Computational approximation of nonlinear unsteady aerodynamics using an aerodynamic model hierarchy

摘要

Modeling nonlinear unsteady aerodynamic effects in the simulation of modern fighter aircraft is still a very challenging task. A framework for approximating nonlinear unsteady aerodynamics with a Radial Basis Function neural network is provided. Training data were generated from a hierarchy of aerodynamic models. At the highest level, solutions of the discretized Reynolds-Averaged Navier–Stokes (RANS) equations provide the quantitative and qualitative solution of flow around aircraft, although the results are expensive in terms of computational resources. The Euler simulations are less expensive and provide qualitative data up to moderate angles of attack. The integration of these data is promising for generating accurate aerodynamic models at moderate computational cost. To illustrate the method, an airfoil undergoing pitching and plunging motion is considered. The primary and secondary aerodynamic model data are computed using RANS and Euler equations, respectively. A description for a mapping between the aerodynamic loads and the motion parameters based on the implicit function theorem is described.
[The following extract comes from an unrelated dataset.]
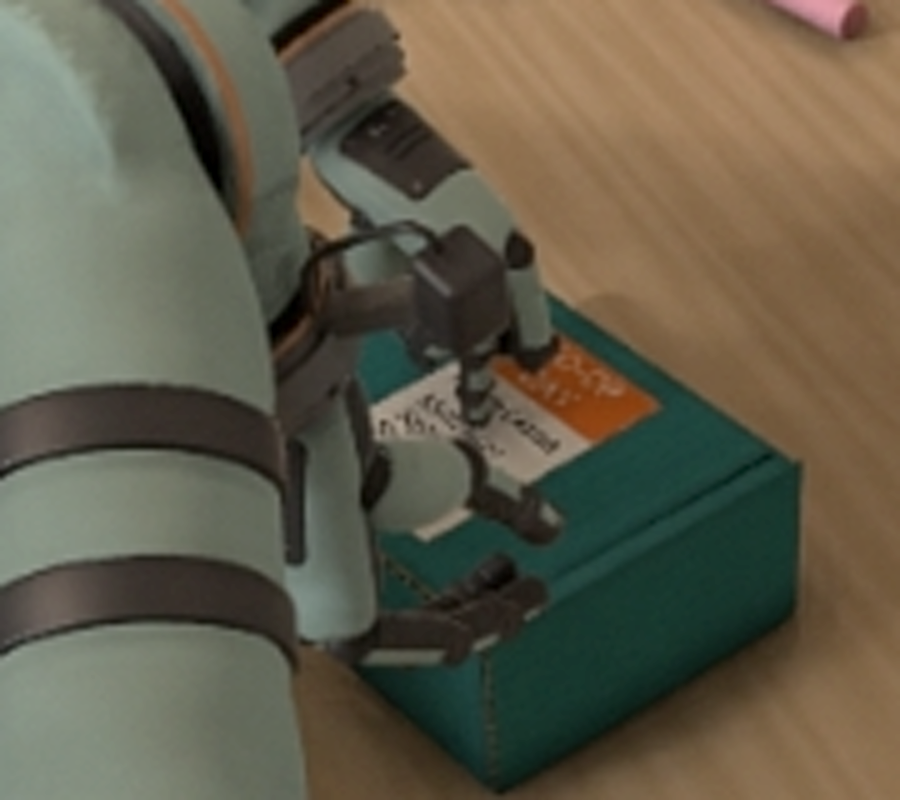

The mapping is then augmented by adding the secondary data to the input dataset. The selection of training data is then discussed. Once the network is trained, it can compute the unsteady aerodynamic loads from motion descriptions on the order of a few seconds. The framework is examined for different motions, and in all cases, the ROM predictions closely represent the actual aerodynamic responses. It is also demonstrated that the aerodynamic hierarchy aids in the rapid development of a reduced-order model.